To Role Over…or Under…That is the Question…


Let’s start this conversation with the notion that there are only two states of Being. Only two. Real Simple.

Contracted or expanded.

Nothing else, no big deal…

Here’s the thing. “Expanded” provides relief from the confinement of the personal self and its many minions of suffering. “Contracted” makes suffering such a ubiquitous experience that sometimes you don’t even know you are suffering.

Let me give you an example or two…

My supervisor is contracted much of the time. She suffers much of the time, sometimes I can tell by watching her that she does not think of it as suffering. The reason she does not view this sometimes suffering, as suffering, is because it arises out of the field of “being absolutely sure of what is the right thing to do”. I am deeply familiar with that particular set of belief systems.

I was very often the recipient of my mother’s rage, which was entirely driven by what was “right”. If I cleaned under the bed on any given Saturday, (which was my all day task – if it were done correctly), then she would check the top of the refrigerator find it dirty, and I would get my ritualized Saturday beating for not having done the job in the right way. If the next week I got a ladder, scrubbed the refrigerator to within an inch of its life…that week she would check the baseboards…and… I would get my Saturday beating. The target was always moving and “right” was a thing that could barely be discovered, much less understood.

I remember once, after having studied with my Teacher for many years, attempting to describe the concept of this type of “rightness” and its deadly effects, to my sister, versus the much more subtle and appears to be, but really isn’t at all, similar “agreements” that have been a staple of my Teacher’s process for more than thirty years.

My sister who had also, somewhat surprisingly, attended George’s workshops and had been exposed to his foundational lesson which is the necessity of keeping ones “agreements” and thereby, becoming what is defined in the larger world, as a person of character. This lesson of George’s was not hard for me, or my sister to incorporate, and abide by. We were, after all, both daughters of a mother who required strict adherence to the rules; we had no difficulty what so ever, abiding by whatever was perceived by us, as the “right” thing. But living based upon doing what is the right thing, and keeping ones agreements, are very different experiences. They are both limitations, to be sure, the first born of a totally unconscious need to adhere to militaristic style rules, and the illusory safety it promises. The second; a mature, conscious, and measured decision, to accept self-chosen limitations for the purpose of becoming an honorable, dependable person, of great depth and moral fiber.

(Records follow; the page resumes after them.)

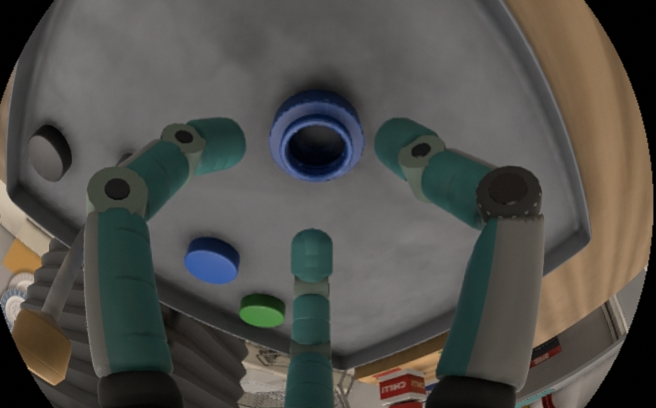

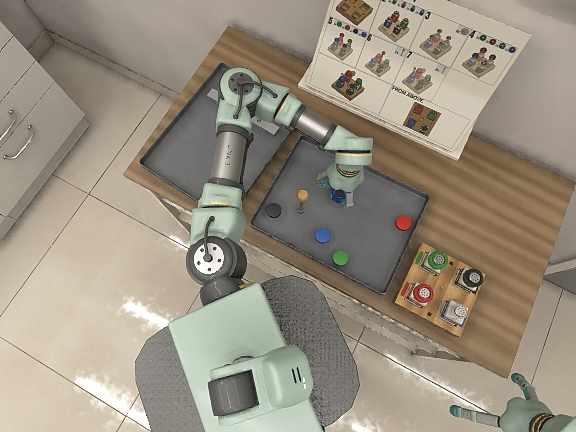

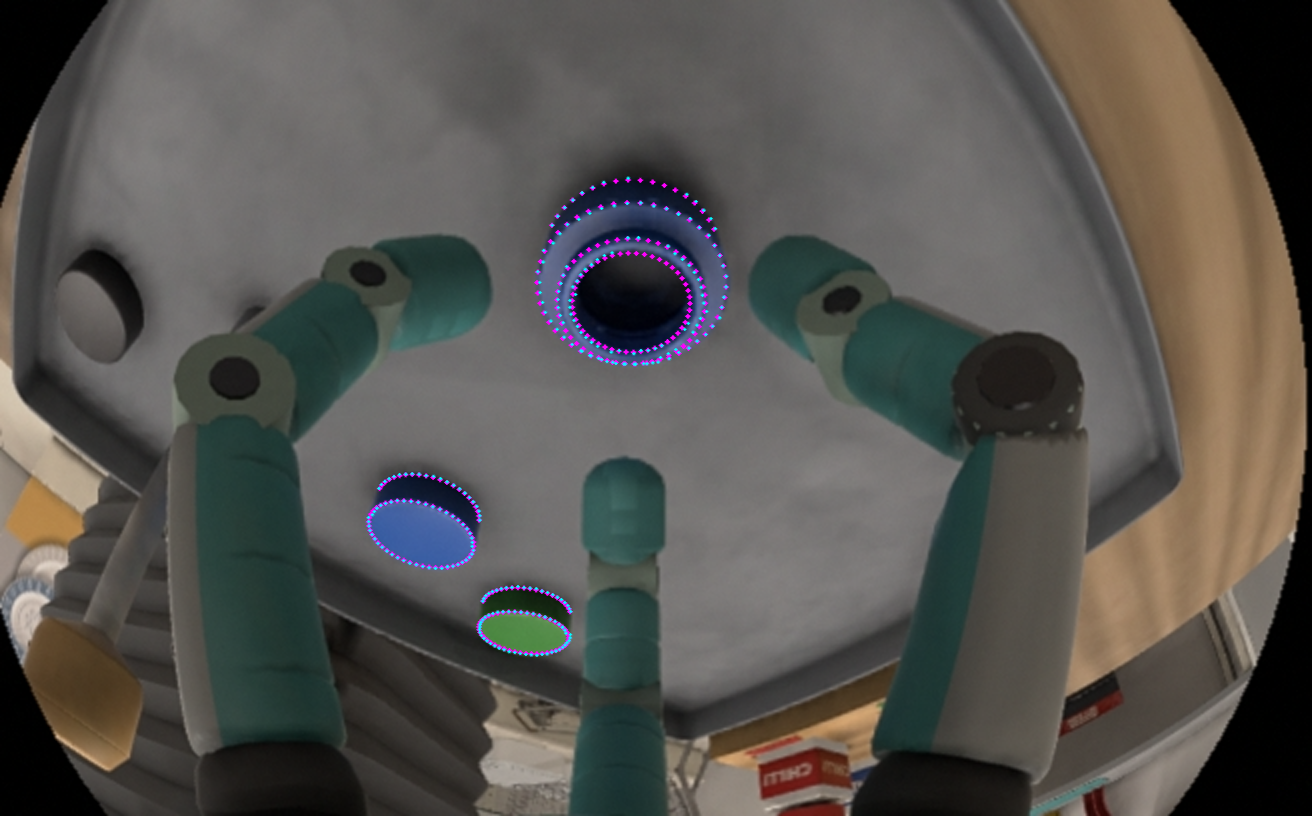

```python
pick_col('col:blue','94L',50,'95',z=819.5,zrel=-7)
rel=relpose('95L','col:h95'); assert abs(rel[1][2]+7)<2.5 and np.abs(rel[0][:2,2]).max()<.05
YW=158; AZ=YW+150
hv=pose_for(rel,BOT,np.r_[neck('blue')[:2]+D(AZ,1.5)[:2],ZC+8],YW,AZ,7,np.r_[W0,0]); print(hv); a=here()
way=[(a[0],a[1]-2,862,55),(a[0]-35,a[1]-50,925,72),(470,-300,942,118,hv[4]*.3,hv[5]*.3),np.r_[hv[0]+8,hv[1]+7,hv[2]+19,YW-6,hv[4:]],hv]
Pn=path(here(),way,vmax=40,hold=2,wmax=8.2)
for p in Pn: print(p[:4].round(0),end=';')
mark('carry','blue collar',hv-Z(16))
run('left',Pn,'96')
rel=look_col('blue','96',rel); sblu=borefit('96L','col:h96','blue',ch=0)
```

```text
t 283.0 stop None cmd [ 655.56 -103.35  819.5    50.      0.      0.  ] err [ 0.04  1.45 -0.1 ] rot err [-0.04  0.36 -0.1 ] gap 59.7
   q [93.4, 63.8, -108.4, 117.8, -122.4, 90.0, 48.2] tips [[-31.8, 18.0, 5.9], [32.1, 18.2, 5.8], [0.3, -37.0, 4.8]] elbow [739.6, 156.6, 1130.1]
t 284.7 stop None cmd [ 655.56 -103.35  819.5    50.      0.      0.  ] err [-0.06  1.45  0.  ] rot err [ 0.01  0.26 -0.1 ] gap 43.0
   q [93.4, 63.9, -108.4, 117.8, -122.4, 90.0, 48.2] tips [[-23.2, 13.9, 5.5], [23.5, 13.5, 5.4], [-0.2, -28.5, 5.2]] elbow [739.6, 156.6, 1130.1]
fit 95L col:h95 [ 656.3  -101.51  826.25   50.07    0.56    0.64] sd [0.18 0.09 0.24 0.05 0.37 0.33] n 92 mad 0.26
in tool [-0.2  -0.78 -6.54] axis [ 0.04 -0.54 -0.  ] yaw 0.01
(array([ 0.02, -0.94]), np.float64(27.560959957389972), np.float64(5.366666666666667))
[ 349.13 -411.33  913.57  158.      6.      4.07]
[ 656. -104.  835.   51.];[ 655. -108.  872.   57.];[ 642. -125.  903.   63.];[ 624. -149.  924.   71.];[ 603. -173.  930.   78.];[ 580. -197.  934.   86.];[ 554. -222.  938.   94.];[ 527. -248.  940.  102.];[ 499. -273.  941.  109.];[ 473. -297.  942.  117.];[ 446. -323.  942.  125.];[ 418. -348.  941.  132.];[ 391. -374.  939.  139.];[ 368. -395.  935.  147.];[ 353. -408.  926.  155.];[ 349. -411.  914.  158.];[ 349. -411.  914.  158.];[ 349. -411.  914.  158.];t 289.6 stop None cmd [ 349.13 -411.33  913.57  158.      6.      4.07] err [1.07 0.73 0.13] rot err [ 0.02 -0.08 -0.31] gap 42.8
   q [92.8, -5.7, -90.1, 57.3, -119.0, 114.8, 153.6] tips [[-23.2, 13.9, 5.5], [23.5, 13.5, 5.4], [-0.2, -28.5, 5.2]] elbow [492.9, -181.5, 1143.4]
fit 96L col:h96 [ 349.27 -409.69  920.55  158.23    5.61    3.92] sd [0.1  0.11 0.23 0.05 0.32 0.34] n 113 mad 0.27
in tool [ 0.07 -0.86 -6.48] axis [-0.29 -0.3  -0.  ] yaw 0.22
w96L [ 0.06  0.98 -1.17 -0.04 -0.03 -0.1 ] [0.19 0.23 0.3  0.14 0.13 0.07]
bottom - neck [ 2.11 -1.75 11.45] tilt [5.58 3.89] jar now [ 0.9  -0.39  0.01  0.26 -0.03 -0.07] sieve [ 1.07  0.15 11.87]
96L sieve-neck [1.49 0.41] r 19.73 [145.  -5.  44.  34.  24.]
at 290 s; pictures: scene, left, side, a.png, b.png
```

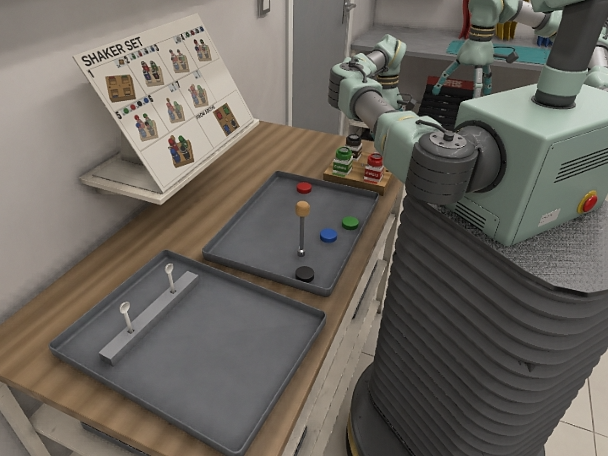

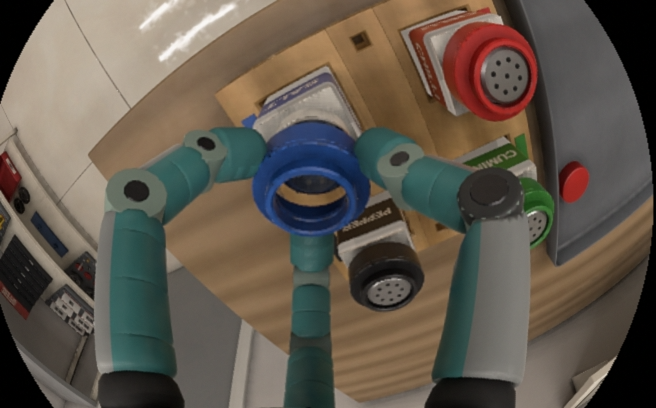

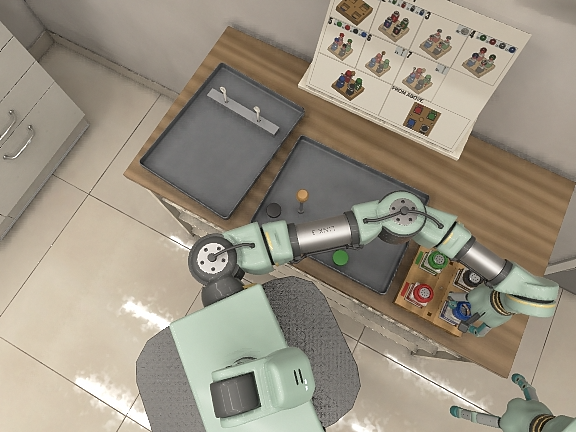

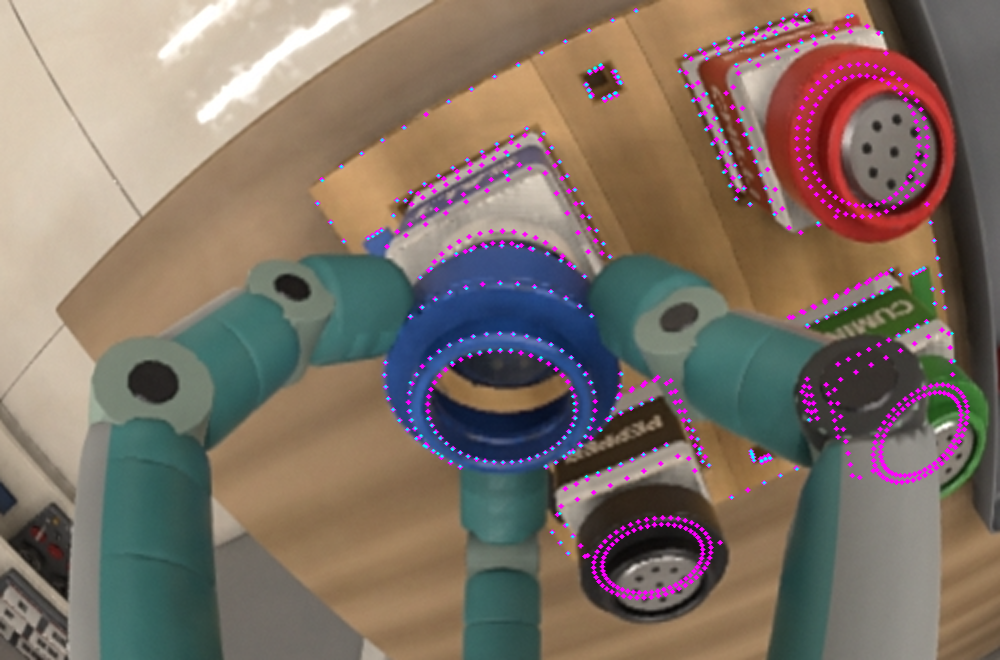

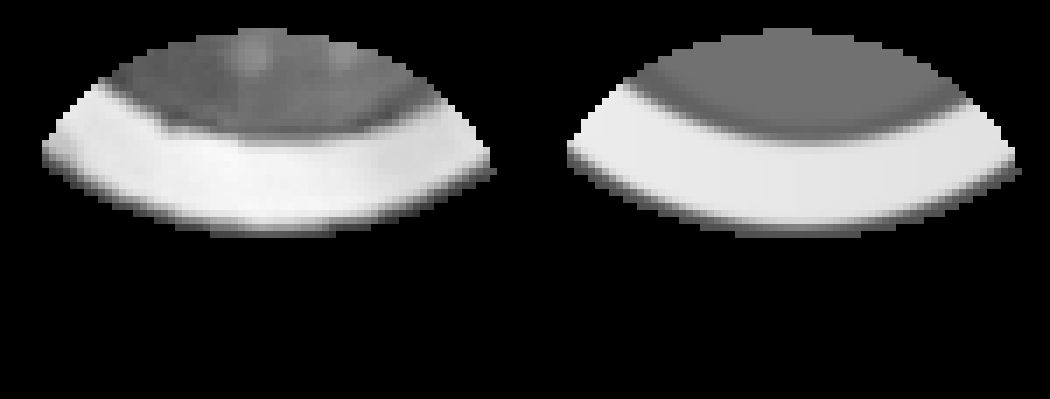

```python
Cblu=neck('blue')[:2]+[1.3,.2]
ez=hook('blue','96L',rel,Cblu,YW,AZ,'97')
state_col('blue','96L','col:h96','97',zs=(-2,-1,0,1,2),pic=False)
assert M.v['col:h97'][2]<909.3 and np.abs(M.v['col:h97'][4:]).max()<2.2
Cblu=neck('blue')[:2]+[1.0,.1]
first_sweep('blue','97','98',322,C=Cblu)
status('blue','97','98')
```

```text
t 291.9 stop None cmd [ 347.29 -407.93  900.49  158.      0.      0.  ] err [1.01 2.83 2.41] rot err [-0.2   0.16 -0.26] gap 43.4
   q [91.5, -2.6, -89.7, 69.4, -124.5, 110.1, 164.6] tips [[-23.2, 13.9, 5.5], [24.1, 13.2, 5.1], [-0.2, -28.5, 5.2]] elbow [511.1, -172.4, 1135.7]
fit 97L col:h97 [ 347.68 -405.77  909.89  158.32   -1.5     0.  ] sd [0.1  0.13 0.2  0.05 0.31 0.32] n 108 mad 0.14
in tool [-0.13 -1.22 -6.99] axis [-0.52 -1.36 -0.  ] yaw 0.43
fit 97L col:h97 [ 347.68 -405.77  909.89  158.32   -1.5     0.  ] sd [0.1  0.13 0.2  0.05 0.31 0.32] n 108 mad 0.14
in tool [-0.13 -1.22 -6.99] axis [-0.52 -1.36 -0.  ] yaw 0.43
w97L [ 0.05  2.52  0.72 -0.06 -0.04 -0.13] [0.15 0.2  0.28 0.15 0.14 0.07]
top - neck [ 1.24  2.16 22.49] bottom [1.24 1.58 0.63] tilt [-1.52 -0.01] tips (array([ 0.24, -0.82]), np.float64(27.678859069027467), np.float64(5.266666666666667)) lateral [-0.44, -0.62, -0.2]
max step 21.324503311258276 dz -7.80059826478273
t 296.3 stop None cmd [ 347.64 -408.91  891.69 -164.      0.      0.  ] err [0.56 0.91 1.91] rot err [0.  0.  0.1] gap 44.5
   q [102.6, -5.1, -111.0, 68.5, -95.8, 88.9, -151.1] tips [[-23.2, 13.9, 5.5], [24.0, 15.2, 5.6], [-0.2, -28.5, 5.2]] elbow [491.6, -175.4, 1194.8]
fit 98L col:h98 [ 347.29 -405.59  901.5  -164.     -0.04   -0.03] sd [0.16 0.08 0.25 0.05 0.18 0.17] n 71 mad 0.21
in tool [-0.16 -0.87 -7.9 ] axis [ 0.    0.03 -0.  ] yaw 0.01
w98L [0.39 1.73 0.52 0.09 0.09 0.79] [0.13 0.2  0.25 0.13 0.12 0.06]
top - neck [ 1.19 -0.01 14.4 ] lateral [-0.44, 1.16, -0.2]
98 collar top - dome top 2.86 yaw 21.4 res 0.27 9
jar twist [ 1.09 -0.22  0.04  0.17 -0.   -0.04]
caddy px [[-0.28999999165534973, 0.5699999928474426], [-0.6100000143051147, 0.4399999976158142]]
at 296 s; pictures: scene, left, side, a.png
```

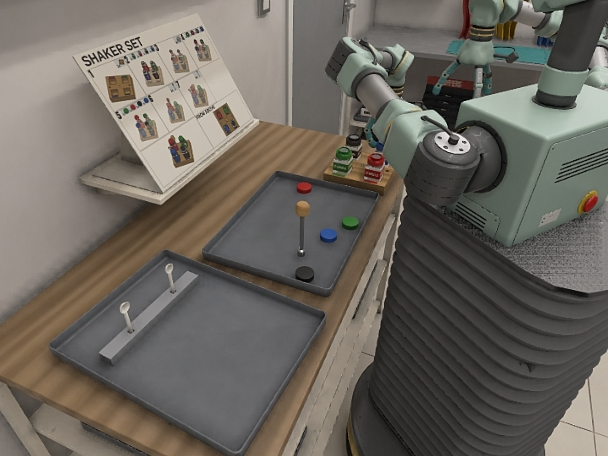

In an attempt to describe that difference, to my sister, I told her of the time a roommate questioned me about why exactly…did the toilet paper HAVE to roll off the handle, top over, instead of bottom under. I patiently explained, again, to my roommate, how that was the way it was done, must be done, couldn’t be done otherwise…because it was the RIGHT way.

She looked at me like I was crazy.

And right there and then, I began questioning everything I had ever been taught about what was right. As I told my sister this story, she had a deeply confused look on her face. “So you see”, I said, “this is why it is that George, our teacher, is forever reiterating the need to undo our unconscious beliefs about what is right or true, not just some of them…but all of them”. Her puzzled look did not abate.

Long pause.

But…the toilet paper should come off the roll, top over – rather than bottom under…that is the right way…I don’t get it….”

This world of knowing what is “right” is where my supervisor lives, the water she swims through, the lens she sees through.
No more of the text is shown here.